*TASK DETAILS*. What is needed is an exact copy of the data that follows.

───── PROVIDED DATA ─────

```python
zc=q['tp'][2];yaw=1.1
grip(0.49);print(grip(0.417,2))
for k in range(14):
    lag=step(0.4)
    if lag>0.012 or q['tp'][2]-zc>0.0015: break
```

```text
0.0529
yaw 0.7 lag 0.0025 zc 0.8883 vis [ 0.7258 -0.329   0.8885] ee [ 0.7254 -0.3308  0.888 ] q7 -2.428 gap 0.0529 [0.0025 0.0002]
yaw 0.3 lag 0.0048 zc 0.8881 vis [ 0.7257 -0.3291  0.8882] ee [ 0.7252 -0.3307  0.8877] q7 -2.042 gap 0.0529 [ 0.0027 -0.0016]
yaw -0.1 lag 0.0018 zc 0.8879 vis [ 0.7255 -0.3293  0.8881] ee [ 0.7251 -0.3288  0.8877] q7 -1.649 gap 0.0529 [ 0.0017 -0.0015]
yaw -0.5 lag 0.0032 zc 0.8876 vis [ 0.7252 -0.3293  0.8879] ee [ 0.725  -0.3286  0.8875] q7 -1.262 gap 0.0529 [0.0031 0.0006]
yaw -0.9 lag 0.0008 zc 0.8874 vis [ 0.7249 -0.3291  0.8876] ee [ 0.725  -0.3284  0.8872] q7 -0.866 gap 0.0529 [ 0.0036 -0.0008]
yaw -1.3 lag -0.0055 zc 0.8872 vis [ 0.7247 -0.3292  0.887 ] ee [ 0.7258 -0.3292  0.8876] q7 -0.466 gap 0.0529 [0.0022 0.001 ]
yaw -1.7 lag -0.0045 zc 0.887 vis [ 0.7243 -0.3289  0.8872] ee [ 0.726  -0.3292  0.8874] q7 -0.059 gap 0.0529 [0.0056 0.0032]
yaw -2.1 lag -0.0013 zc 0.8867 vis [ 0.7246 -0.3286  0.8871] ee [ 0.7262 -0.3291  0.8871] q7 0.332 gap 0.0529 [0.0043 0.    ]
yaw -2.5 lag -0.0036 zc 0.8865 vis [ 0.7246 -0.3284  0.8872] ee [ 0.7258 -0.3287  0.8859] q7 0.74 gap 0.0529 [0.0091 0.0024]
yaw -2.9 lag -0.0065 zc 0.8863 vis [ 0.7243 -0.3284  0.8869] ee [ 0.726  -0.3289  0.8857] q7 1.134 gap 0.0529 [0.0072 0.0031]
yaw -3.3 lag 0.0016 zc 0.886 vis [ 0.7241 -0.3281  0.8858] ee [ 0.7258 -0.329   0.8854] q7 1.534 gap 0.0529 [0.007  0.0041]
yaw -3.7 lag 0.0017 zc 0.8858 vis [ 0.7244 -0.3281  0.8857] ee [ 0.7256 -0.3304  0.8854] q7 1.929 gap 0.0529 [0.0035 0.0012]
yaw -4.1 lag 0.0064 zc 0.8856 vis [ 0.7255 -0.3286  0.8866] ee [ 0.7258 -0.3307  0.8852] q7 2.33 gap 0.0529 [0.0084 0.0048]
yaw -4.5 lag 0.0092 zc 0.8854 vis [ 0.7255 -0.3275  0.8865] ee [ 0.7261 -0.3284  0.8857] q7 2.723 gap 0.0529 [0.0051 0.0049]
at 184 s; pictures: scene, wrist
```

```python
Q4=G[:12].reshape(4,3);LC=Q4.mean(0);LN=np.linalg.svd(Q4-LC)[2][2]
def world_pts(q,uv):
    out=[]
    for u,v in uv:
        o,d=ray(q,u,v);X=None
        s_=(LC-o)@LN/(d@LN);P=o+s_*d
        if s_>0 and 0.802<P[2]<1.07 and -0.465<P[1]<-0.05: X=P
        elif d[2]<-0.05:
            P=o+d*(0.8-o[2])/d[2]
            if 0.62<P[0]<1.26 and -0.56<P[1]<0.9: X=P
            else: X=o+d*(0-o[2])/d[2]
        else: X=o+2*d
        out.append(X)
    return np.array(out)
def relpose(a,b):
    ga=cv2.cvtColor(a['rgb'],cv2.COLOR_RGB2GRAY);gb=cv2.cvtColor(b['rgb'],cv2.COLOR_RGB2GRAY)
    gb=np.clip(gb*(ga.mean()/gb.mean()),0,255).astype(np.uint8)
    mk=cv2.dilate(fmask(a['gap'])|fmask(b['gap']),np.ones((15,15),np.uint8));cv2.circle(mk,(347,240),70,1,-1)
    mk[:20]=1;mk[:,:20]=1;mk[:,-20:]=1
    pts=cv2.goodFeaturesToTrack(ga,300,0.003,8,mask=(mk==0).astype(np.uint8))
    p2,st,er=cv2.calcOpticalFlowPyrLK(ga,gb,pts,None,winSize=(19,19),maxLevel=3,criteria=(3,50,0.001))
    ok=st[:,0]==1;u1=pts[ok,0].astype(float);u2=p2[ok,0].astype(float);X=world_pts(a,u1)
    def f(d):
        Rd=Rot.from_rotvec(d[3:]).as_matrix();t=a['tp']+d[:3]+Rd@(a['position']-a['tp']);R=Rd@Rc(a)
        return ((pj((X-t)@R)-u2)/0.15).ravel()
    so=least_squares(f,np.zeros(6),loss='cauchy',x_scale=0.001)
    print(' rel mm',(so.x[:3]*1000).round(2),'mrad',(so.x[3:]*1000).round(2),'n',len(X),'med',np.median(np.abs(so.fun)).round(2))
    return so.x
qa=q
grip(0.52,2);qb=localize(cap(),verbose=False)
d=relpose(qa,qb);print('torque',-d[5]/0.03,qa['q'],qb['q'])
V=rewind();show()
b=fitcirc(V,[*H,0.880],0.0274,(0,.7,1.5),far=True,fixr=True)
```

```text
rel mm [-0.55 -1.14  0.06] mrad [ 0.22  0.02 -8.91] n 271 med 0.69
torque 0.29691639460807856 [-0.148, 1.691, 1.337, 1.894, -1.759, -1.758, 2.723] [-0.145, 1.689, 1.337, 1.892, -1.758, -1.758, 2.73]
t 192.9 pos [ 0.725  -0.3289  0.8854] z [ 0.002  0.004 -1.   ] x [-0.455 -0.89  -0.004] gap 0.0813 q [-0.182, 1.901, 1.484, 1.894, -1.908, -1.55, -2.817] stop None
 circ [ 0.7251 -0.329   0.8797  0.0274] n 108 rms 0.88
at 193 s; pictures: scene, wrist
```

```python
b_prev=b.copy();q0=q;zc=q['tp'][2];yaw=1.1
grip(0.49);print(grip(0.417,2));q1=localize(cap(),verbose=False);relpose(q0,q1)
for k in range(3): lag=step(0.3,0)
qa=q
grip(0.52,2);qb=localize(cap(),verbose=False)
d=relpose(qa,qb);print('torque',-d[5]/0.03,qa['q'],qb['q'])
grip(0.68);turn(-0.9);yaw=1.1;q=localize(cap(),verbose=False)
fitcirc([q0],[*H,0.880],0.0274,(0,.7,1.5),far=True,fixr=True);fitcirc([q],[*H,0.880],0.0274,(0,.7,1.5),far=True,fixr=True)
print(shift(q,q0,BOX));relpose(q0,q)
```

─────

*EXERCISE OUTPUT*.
```python
zc=q['tp'][2];yaw=1.1
grip(0.49);print(grip(0.417,2))
for k in range(14):
    lag=step(0.4)
    if lag>0.012 or q['tp'][2]-zc>0.0015: break
```

```text
0.0529
yaw 0.7 lag 0.0025 zc 0.8883 vis [ 0.7258 -0.329   0.8885] ee [ 0.7254 -0.3308  0.888 ] q7 -2.428 gap 0.0529 [0.0025 0.0002]
yaw 0.3 lag 0.0048 zc 0.8881 vis [ 0.7257 -0.3291  0.8882] ee [ 0.7252 -0.3307  0.8877] q7 -2.042 gap 0.0529 [ 0.0027 -0.0016]
yaw -0.1 lag 0.0018 zc 0.8879 vis [ 0.7255 -0.3293  0.8881] ee [ 0.7251 -0.3288  0.8877] q7 -1.649 gap 0.0529 [ 0.0017 -0.0015]
yaw -0.5 lag 0.0032 zc 0.8876 vis [ 0.7252 -0.3293  0.8879] ee [ 0.725  -0.3286  0.8875] q7 -1.262 gap 0.0529 [0.0031 0.0006]
yaw -0.9 lag 0.0008 zc 0.8874 vis [ 0.7249 -0.3291  0.8876] ee [ 0.725  -0.3284  0.8872] q7 -0.866 gap 0.0529 [ 0.0036 -0.0008]
yaw -1.3 lag -0.0055 zc 0.8872 vis [ 0.7247 -0.3292  0.887 ] ee [ 0.7258 -0.3292  0.8876] q7 -0.466 gap 0.0529 [0.0022 0.001 ]
yaw -1.7 lag -0.0045 zc 0.887 vis [ 0.7243 -0.3289  0.8872] ee [ 0.726  -0.3292  0.8874] q7 -0.059 gap 0.0529 [0.0056 0.0032]
yaw -2.1 lag -0.0013 zc 0.8867 vis [ 0.7246 -0.3286  0.8871] ee [ 0.7262 -0.3291  0.8871] q7 0.332 gap 0.0529 [0.0043 0.    ]
yaw -2.5 lag -0.0036 zc 0.8865 vis [ 0.7246 -0.3284  0.8872] ee [ 0.7258 -0.3287  0.8859] q7 0.74 gap 0.0529 [0.0091 0.0024]
yaw -2.9 lag -0.0065 zc 0.8863 vis [ 0.7243 -0.3284  0.8869] ee [ 0.726  -0.3289  0.8857] q7 1.134 gap 0.0529 [0.0072 0.0031]
yaw -3.3 lag 0.0016 zc 0.886 vis [ 0.7241 -0.3281  0.8858] ee [ 0.7258 -0.329   0.8854] q7 1.534 gap 0.0529 [0.007  0.0041]
yaw -3.7 lag 0.0017 zc 0.8858 vis [ 0.7244 -0.3281  0.8857] ee [ 0.7256 -0.3304  0.8854] q7 1.929 gap 0.0529 [0.0035 0.0012]
yaw -4.1 lag 0.0064 zc 0.8856 vis [ 0.7255 -0.3286  0.8866] ee [ 0.7258 -0.3307  0.8852] q7 2.33 gap 0.0529 [0.0084 0.0048]
yaw -4.5 lag 0.0092 zc 0.8854 vis [ 0.7255 -0.3275  0.8865] ee [ 0.7261 -0.3284  0.8857] q7 2.723 gap 0.0529 [0.0051 0.0049]
at 184 s; pictures: scene, wrist
```

```python
Q4=G[:12].reshape(4,3);LC=Q4.mean(0);LN=np.linalg.svd(Q4-LC)[2][2]
def world_pts(q,uv):
    out=[]
    for u,v in uv:
        o,d=ray(q,u,v);X=None
        s_=(LC-o)@LN/(d@LN);P=o+s_*d
        if s_>0 and 0.802<P[2]<1.07 and -0.465<P[1]<-0.05: X=P
        elif d[2]<-0.05:
            P=o+d*(0.8-o[2])/d[2]
            if 0.62<P[0]<1.26 and -0.56<P[1]<0.9: X=P
            else: X=o+d*(0-o[2])/d[2]
        else: X=o+2*d
        out.append(X)
    return np.array(out)
def relpose(a,b):
    ga=cv2.cvtColor(a['rgb'],cv2.COLOR_RGB2GRAY);gb=cv2.cvtColor(b['rgb'],cv2.COLOR_RGB2GRAY)
    gb=np.clip(gb*(ga.mean()/gb.mean()),0,255).astype(np.uint8)
    mk=cv2.dilate(fmask(a['gap'])|fmask(b['gap']),np.ones((15,15),np.uint8));cv2.circle(mk,(347,240),70,1,-1)
    mk[:20]=1;mk[:,:20]=1;mk[:,-20:]=1
    pts=cv2.goodFeaturesToTrack(ga,300,0.003,8,mask=(mk==0).astype(np.uint8))
    p2,st,er=cv2.calcOpticalFlowPyrLK(ga,gb,pts,None,winSize=(19,19),maxLevel=3,criteria=(3,50,0.001))
    ok=st[:,0]==1;u1=pts[ok,0].astype(float);u2=p2[ok,0].astype(float);X=world_pts(a,u1)
    def f(d):
        Rd=Rot.from_rotvec(d[3:]).as_matrix();t=a['tp']+d[:3]+Rd@(a['position']-a['tp']);R=Rd@Rc(a)
        return ((pj((X-t)@R)-u2)/0.15).ravel()
    so=least_squares(f,np.zeros(6),loss='cauchy',x_scale=0.001)
    print(' rel mm',(so.x[:3]*1000).round(2),'mrad',(so.x[3:]*1000).round(2),'n',len(X),'med',np.median(np.abs(so.fun)).round(2))
    return so.x
qa=q
grip(0.52,2);qb=localize(cap(),verbose=False)
d=relpose(qa,qb);print('torque',-d[5]/0.03,qa['q'],qb['q'])
V=rewind();show()
b=fitcirc(V,[*H,0.880],0.0274,(0,.7,1.5),far=True,fixr=True)
```

```text
rel mm [-0.55 -1.14  0.06] mrad [ 0.22  0.02 -8.91] n 271 med 0.69
torque 0.29691639460807856 [-0.148, 1.691, 1.337, 1.894, -1.759, -1.758, 2.723] [-0.145, 1.689, 1.337, 1.892, -1.758, -1.758, 2.73]
t 192.9 pos [ 0.725  -0.3289  0.8854] z [ 0.002  0.004 -1.   ] x [-0.455 -0.89  -0.004] gap 0.0813 q [-0.182, 1.901, 1.484, 1.894, -1.908, -1.55, -2.817] stop None
 circ [ 0.7251 -0.329   0.8797  0.0274] n 108 rms 0.88
at 193 s; pictures: scene, wrist
```

```python
b_prev=b.copy();q0=q;zc=q['tp'][2];yaw=1.1
grip(0.49);print(grip(0.417,2));q1=localize(cap(),verbose=False);relpose(q0,q1)
for k in range(3): lag=step(0.3,0)
qa=q
grip(0.52,2);qb=localize(cap(),verbose=False)
d=relpose(qa,qb);print('torque',-d[5]/0.03,qa['q'],qb['q'])
grip(0.68);turn(-0.9);yaw=1.1;q=localize(cap(),verbose=False)
fitcirc([q0],[*H,0.880],0.0274,(0,.7,1.5),far=True,fixr=True);fitcirc([q],[*H,0.880],0.0274,(0,.7,1.5),far=True,fixr=True)
print(shift(q,q0,BOX));relpose(q0,q)
```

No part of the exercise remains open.